Thank you, this is correct. Fiber SFP+ ports won't support anything else than 1G SFP transceivers/speed and 10G SFP+ transceivers/speed. There is no Multi-Gigabit Ethernet (2.5G speed or 5G speed) support on SFP+ ports, even on the M4300-16X or M4300-96X switches which offer Multi-Gigabit Ethernet on their 10GBASE-T copper (RJ45) ports.

 

I hope this helps, M4300 datasheet is detailing various speeds supported by every port very precisely page 3 (At a Glance section), and page 33 (Tech Spec section).

 

Regards,

Message 3 of 5
nmarques
Guide

Re: M4300 & NBASE-T

@LaurentMa So a switch has to support the speeds specifically on the ports, even if the SFP+ module supports 2.5G/5G speeds?

Message 4 of 5
schumaku
Guru

Re: M4300 & NBASE-T

Yes. For the very same reason one can't just replace the PHY interface to a switch cores designed for 1/10G to make it MultiGig capable.

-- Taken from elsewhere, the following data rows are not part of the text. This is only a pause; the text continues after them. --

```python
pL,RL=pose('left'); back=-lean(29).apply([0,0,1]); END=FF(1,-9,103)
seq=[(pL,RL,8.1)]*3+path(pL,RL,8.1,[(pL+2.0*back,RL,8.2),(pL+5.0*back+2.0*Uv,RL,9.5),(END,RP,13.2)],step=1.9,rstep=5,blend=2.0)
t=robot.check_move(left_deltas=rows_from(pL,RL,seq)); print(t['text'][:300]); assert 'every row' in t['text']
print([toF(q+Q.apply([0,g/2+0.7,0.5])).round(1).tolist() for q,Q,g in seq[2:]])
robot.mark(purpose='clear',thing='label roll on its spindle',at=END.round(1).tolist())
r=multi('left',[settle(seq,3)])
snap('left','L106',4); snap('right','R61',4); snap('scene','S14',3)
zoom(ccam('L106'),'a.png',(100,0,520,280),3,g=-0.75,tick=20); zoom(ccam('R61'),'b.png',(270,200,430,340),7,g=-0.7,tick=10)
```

In the SFP/SFP+ word, the complete data path from the between the SFP (+) interfaces on the switch side must and does run at the same speeds.

Long time ago in the early days of Gigabit Ethernet we faced a performance issue on Sun production servers and found the switches were operating on Gigabit, while the Sun interfaces were on Fast Ethernet ... it worked, kind of ... similar to your SFP+ interface doing 2.5G. Errors and retransmits happened invisibly in both cases.